O renascimento é representado pelo harmonioso Palácio Ducale, edificado por vontade de Alessandro Sforza na segunda metade do século XV, reconstruído após um incêndio por vontade de Bartolomeo e Girolamo Genga. O Laurana (arquiteto dálmata que operava em Urbino), presente na cidade em 1476, contribuiu para a edificação da Rocca Costanza, relevante exemplo da arquitetura militar, iniciada em 1474.

Nos redores da cidade, sobre as colinas de San Bartolo, localiza-se a Vila Imperial, que deve o seu nome ao imperador Federico III d’Asburgo que, hóspede dos Sforza em 1452, presenciou à fundação.
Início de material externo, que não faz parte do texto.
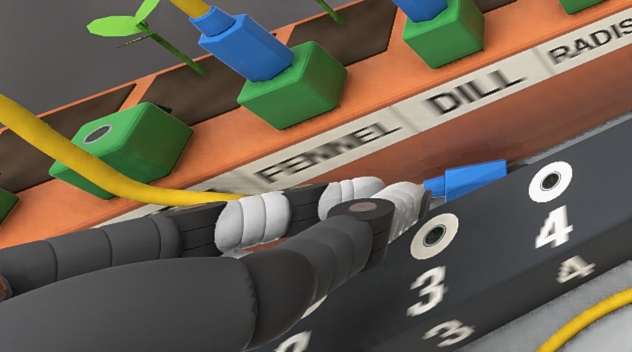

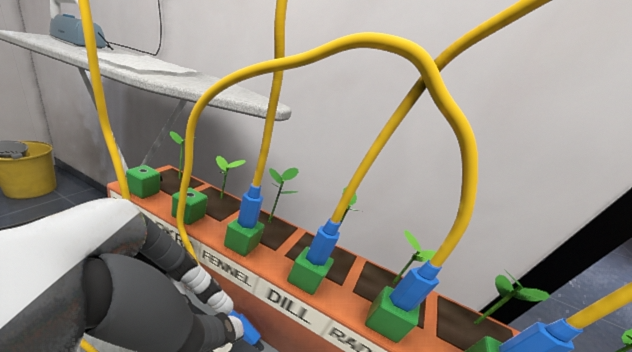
Foi reconstruída em grande parte sob os Della Rovere a partir de 1530 por obra de Girolamo Genga, autor de grande parte da interessante decoração a fresco, da qual parteciparam Menzocchi, Dossi, Bronzino e Perin del Vaga.

No já citado Museu Cívico, que tem como sede o Palácio Mosca se nota a pala dell’Incoronazione della Vergine de Giovanni Bellini, um vértice da arte do 1400, e uma preciosa coleção de louça esmaltada que relembra como Pésaro teria sido, de 1462, um importante centro de produçao de louças esmaltadas, que desde o XV ao XVI século floresceram sob a proteção dos Sforza.